Breadth-First Search

Breadth First Search (BFS) visits "layer-by-layer". This means that in a Graph, like shown below, it first visits all the children of the starting node. These children are treated as the "second layer".

Unlike Depth-First Search (DFS), BFS doesn't aggressively go though one branch until it reaches the end, rather when we start the search from a node, it visits all the unvisited neighbors of that node before proceeding to all the unvisited neighbors of another node:

Implementation

We'll use graphs implemented via an adjacency list, like we used for DFS. Also, we need to add the visited attribute alongside the visit() and univisit() methods to our Node class:

public class Node {
    int n;
    String name;
    boolean visited;

    Node(int n, String name) {
        this.n = n;
        this.name = name;
        visited = false;
    }

    void visit() {
        visited = true;
    }

    void unvisit() {
        visited = false;
    }
}

Now, let's define a Graph:

public class Graph {

    // Each node maps to a list of all his neighbors
    private HashMap<Node, LinkedList<Node>> adjacencyMap;
    private boolean directed;

    public Graph(boolean directed) {
        this.directed = directed;
        adjacencyMap = new HashMap<>();
    }

    // ...
}

Now, let's add the method addEdge(). We'll use two methods, a helper method and the actual method.

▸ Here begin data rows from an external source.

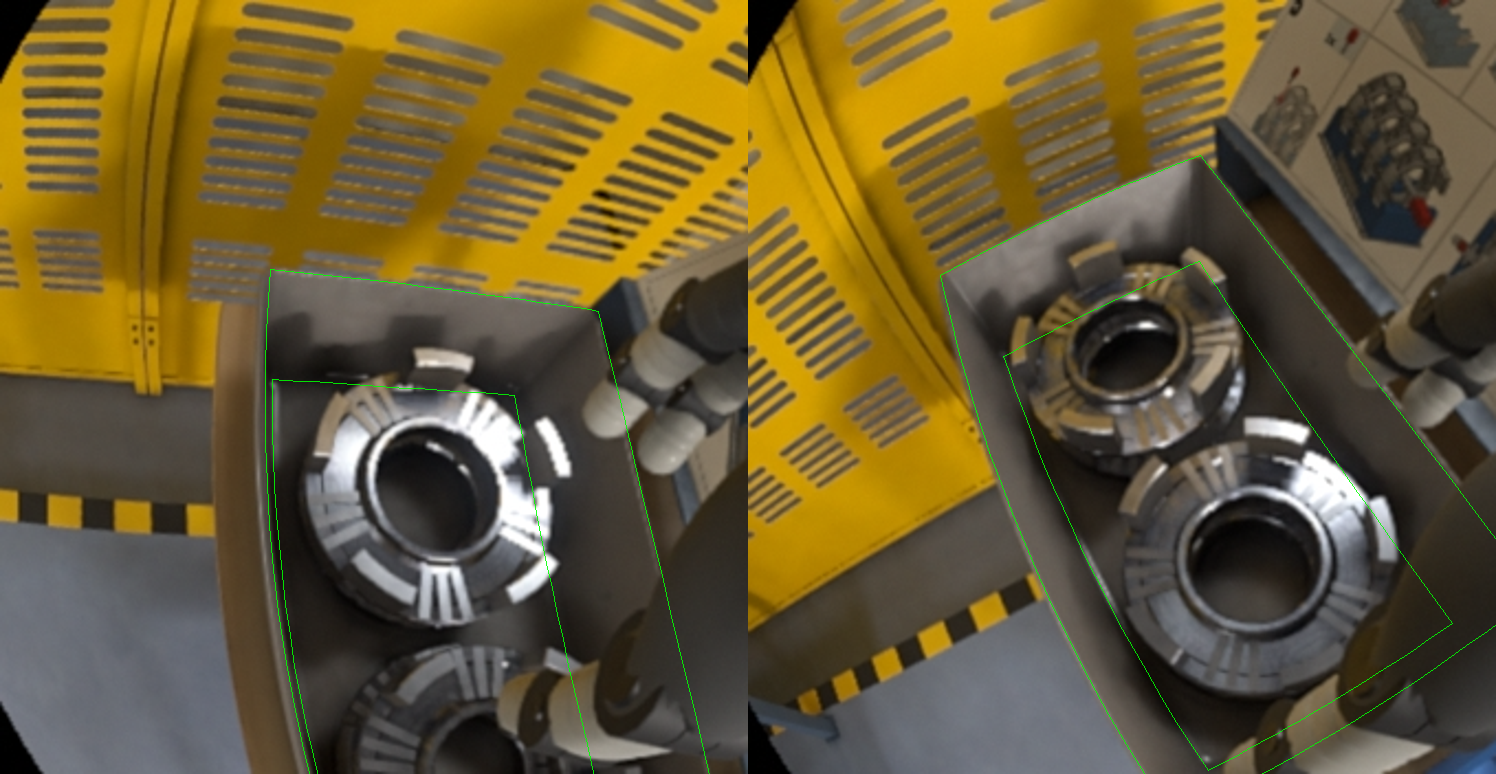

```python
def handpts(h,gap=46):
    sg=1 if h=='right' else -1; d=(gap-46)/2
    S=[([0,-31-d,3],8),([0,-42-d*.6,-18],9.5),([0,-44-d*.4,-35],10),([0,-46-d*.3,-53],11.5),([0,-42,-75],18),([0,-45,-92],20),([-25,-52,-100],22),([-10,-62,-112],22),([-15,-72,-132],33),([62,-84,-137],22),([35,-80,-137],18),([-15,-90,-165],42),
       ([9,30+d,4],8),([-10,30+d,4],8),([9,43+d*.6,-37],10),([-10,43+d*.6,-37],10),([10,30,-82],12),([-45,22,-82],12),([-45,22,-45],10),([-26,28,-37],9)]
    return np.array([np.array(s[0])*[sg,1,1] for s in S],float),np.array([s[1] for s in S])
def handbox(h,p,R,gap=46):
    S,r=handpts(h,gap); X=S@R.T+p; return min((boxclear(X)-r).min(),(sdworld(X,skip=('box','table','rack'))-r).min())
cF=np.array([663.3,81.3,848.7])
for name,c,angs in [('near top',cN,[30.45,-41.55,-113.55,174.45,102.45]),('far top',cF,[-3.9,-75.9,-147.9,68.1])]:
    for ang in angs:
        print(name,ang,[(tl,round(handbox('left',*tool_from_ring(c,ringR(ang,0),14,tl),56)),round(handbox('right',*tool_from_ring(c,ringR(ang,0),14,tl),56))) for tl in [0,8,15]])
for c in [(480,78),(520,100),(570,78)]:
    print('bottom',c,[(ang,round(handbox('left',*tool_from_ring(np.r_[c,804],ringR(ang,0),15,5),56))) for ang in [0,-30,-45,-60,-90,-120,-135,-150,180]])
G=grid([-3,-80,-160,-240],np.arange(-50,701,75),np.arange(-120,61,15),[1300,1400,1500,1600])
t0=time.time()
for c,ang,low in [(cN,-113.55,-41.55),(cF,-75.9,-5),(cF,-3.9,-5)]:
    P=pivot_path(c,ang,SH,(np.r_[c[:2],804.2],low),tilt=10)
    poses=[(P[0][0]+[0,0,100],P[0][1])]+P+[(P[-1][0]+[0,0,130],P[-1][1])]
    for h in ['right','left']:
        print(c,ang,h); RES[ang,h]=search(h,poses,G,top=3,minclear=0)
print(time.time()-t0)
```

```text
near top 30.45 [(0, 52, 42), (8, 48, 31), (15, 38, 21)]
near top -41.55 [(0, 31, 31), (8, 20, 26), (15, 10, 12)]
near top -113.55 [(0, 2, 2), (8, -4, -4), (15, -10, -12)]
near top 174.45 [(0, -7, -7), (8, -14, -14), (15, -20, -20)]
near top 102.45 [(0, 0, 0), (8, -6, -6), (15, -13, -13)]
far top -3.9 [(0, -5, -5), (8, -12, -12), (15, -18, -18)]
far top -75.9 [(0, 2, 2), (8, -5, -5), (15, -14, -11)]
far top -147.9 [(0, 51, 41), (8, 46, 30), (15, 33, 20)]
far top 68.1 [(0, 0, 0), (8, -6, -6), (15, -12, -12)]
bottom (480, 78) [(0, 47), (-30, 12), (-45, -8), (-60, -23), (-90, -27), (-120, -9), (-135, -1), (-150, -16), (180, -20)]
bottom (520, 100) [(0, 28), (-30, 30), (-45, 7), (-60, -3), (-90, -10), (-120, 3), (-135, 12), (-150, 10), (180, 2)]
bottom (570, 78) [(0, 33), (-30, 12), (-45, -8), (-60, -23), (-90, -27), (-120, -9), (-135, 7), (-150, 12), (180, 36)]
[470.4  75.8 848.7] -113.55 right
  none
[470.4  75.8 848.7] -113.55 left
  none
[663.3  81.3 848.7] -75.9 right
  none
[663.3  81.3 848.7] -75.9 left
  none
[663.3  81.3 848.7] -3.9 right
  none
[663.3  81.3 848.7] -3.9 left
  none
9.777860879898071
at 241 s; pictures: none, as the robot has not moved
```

In the helper method, we'll also make a check for possible duplicate edges. Before adding an edge between A and B, we'll first remove it and only then add it. If it existed (we're adding a duplicate edge), it was removed and after adding it again, there's only one.

Though, if it didn't exist, removing a non-existing edge will result in a NullPointerException so we're introducing a temporary copy of the list:

public void addEdgeHelper(Node a, Node b) {
    LinkedList<Node> tmp = adjacencyMap.get(a);

    if (tmp != null) {
        tmp.remove(b);
    }
    else tmp = new LinkedList<>();
    tmp.add(b);
    adjacencyMap.put(a,tmp);
}

public void addEdge(Node source, Node destination) {

    // We make sure that every used node shows up in our .keySet()
    if (!adjacencyMap.keySet().contains(source))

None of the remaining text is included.